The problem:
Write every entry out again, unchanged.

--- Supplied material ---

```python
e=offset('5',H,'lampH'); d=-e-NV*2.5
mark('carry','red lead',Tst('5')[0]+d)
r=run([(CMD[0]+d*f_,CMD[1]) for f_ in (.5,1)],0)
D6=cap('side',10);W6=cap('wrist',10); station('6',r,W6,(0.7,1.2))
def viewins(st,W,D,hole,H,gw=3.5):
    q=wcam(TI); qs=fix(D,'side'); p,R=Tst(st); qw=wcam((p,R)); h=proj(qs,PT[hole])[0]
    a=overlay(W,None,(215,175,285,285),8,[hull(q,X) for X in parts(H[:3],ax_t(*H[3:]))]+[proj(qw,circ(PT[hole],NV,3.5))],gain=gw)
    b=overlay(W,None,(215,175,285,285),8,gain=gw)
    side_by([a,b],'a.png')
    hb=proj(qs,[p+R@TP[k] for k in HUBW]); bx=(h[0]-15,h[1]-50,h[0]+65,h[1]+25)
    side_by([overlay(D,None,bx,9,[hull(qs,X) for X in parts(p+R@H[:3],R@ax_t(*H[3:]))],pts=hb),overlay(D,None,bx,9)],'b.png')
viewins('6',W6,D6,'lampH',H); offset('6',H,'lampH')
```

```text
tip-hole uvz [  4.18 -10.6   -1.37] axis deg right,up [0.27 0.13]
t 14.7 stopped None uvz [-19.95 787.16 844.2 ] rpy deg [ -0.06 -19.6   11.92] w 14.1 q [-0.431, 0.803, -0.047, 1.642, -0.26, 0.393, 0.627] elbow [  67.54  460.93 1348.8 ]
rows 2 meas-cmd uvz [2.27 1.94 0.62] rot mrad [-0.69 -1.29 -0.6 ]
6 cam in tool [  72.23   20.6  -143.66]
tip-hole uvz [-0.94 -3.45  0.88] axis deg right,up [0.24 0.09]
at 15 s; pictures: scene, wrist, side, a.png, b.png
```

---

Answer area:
```python
e=offset('5',H,'lampH'); d=-e-NV*2.5
mark('carry','red lead',Tst('5')[0]+d)
r=run([(CMD[0]+d*f_,CMD[1]) for f_ in (.5,1)],0)
D6=cap('side',10);W6=cap('wrist',10); station('6',r,W6,(0.7,1.2))
def viewins(st,W,D,hole,H,gw=3.5):
    q=wcam(TI); qs=fix(D,'side'); p,R=Tst(st); qw=wcam((p,R)); h=proj(qs,PT[hole])[0]
    a=overlay(W,None,(215,175,285,285),8,[hull(q,X) for X in parts(H[:3],ax_t(*H[3:]))]+[proj(qw,circ(PT[hole],NV,3.5))],gain=gw)
    b=overlay(W,None,(215,175,285,285),8,gain=gw)
    side_by([a,b],'a.png')
    hb=proj(qs,[p+R@TP[k] for k in HUBW]); bx=(h[0]-15,h[1]-50,h[0]+65,h[1]+25)
    side_by([overlay(D,None,bx,9,[hull(qs,X) for X in parts(p+R@H[:3],R@ax_t(*H[3:]))],pts=hb),overlay(D,None,bx,9)],'b.png')
viewins('6',W6,D6,'lampH',H); offset('6',H,'lampH')
```

```text
tip-hole uvz [  4.18 -10.6   -1.37] axis deg right,up [0.27 0.13]
t 14.7 stopped None uvz [-19.95 787.16 844.2 ] rpy deg [ -0.06 -19.6   11.92] w 14.1 q [-0.431, 0.803, -0.047, 1.642, -0.26, 0.393, 0.627] elbow [  67.54  460.93 1348.8 ]
rows 2 meas-cmd uvz [2.27 1.94 0.62] rot mrad [-0.69 -1.29 -0.6 ]
6 cam in tool [  72.23   20.6  -143.66]
tip-hole uvz [-0.94 -3.45  0.88] axis deg right,up [0.24 0.09]
at 15 s; pictures: scene, wrist, side, a.png, b.png
```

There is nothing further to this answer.